Azahar Artic Setup Toolの基本的な使い方

ここからは、実際の操作手順を順番に解説します。


3DS本体のネットワーク設定を行う

まず、3DS本体側で以下を確認します。

  • インターネット設定が完了している
  • Wi-Fiに正常に接続できている

Azahar Artic Setup Toolは、PCと3DS本体をネットワーク経由で接続するため、Wi-Fi接続は必須です。

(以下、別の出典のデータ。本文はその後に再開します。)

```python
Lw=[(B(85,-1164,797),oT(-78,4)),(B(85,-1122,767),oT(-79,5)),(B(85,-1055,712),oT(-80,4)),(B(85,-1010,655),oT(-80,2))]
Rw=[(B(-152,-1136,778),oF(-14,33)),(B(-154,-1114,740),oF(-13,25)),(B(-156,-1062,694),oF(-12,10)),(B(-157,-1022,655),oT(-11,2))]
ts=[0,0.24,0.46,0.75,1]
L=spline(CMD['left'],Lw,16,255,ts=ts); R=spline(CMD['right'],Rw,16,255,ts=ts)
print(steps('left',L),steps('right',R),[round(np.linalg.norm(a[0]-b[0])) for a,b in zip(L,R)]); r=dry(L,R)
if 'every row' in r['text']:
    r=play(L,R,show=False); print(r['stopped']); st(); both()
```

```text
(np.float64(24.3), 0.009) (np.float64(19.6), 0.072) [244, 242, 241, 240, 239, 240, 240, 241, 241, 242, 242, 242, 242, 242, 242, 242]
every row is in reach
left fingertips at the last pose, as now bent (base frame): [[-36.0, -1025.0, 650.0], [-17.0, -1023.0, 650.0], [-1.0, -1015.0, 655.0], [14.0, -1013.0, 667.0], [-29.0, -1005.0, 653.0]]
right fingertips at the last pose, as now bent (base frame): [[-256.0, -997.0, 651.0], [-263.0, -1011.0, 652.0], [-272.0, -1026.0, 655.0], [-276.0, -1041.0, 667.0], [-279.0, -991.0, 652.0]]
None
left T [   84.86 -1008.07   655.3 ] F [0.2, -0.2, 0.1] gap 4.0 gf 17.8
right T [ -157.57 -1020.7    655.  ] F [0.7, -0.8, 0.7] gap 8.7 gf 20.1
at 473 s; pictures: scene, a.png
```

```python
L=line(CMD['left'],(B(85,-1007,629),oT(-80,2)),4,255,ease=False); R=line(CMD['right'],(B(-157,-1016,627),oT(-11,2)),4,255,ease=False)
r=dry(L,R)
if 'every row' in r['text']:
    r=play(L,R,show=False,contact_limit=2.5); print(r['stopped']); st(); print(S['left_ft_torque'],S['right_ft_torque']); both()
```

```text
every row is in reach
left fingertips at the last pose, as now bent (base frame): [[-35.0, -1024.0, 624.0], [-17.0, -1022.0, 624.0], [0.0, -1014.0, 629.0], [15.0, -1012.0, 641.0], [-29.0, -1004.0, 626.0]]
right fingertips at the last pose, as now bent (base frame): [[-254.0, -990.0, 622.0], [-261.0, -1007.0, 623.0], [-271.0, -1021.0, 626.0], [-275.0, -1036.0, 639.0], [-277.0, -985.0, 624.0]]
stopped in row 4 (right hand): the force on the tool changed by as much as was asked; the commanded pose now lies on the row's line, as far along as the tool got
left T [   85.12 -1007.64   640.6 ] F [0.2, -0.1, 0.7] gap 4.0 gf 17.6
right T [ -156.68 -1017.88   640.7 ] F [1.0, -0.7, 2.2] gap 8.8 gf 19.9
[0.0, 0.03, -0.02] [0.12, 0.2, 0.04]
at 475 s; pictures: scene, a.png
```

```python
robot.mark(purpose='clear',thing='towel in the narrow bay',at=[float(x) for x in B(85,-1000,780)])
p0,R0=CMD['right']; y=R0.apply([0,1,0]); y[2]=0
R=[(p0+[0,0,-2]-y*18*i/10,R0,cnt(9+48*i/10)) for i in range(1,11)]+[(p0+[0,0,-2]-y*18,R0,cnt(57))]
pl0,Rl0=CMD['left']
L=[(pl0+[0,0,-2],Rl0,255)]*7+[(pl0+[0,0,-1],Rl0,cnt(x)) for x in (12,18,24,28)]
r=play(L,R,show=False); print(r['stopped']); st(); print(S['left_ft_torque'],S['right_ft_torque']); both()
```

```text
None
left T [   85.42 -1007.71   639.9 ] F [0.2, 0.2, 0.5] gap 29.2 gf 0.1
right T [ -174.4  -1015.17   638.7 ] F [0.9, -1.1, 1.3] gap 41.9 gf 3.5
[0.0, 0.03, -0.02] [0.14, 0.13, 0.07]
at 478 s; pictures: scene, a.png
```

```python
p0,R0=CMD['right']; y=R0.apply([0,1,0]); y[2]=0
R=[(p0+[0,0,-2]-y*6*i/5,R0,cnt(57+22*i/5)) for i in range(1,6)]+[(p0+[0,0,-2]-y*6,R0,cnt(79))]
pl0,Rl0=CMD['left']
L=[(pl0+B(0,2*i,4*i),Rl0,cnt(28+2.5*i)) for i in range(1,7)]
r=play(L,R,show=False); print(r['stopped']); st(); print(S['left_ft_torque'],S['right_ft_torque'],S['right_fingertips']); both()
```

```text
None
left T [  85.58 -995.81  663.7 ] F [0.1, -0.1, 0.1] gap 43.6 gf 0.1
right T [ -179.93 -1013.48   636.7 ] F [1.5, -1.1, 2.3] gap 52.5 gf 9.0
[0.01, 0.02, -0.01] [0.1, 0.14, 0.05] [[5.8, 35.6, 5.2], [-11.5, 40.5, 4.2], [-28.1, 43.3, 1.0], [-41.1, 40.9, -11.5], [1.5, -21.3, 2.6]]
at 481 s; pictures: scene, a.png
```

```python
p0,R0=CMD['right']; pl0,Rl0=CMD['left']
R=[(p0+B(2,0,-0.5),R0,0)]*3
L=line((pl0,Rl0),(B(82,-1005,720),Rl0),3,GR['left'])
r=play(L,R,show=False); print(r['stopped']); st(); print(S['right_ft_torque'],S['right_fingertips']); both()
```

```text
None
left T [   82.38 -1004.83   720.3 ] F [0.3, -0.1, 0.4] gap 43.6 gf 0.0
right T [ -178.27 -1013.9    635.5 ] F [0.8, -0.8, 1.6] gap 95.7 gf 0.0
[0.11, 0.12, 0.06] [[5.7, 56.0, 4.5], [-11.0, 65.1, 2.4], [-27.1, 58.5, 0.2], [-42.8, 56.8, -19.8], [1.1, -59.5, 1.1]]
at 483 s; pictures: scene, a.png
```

Azahar Artic Setup Toolを3DSに導入する

次に、Azahar Artic Setup Toolを3DSへ導入します。

  1. 以下のリンクから
    AzaharArticSetup.cia または AzaharArticSetup.3dsx をダウンロード
    https://github.com/azahar-emu/ArticSetupTool/releases
  2. 導入方法は以下のいずれかを選択します。
    • .cia ファイル:FBIを使用してインストール
    • .3dsx ファイル:Homebrew Launcher(HBL)から起動

Artic Setup Toolを起動し、IPアドレスを確認する

Artic Setup Toolを起動したら、Aボタンを押します。

上画面に IPアドレスとポート番号 が表示されます。
この情報は後ほどPC側で使用するため、メモしておくか画面を表示したままにしておきましょう

表示例:192.168.0.23:5543


Azahar側の地域設定を行う

次に、PC側でAzaharを起動します。

  1. 左上メニューの エミュレーション → 設定 をクリック
  2. 左側メニューから システム を選択
  3. 右側の設定を以下のように変更
    • 言語:日本語(Japanese)
    • 国:日本
  4. 設定後、OK をクリック

※ この地域設定が正しくないと、後続のセットアップ処理が失敗します。


システムファイルのセットアップを実行する

続いて、Azaharのメニューからセットアップを開始します。

  1. File → Set Up System Files… をクリック
  2. 先ほど3DS本体に表示された IPアドレス:ポート番号 を入力
    例:192.168.0.23:5543
  1. Old3DS / New3DS を選択して OK をクリック

システムファイルの取得と更新を待つ

処理が開始されると、

  • Azahar側でのシステムファイル取得
  • エミュレータ内部のアップデート処理

が自動的に行われます。

完了までしばらく待ち、成功すると完了を示す画面が表示されます。
表示を確認したら OK をクリックしてください。


3DS本体を終了する

最後に、3DS本体側で以下の操作を行います。

  • STARTボタンを押してホーム画面に戻る
    または
  • 電源ボタンを長押しして電源をオフ

これで、Azahar Artic Setup Toolを使った初期セットアップは完了です。


おわりに

Azahar Artic Setup Toolは、
3DSエミュレータAzaharを快適に使うために必ず通る初期設定工程です。

とはいえ、

  • 操作はシンプル
  • 基本的には画面の指示通り進めるだけ

なので、一度流れを理解してしまえば決して難しくありません。

本記事の手順通りにセットアップを行えば、
Azaharを使った3DSエミュレーション環境をスムーズに構築できるはずです。

次のステップとしては、

  • Azaharの基本設定
  • 高解像度化や操作性改善

などを調整していくことで、より快適な環境が整います。

ぜひ、自分好みのAzahar環境を構築してみてください。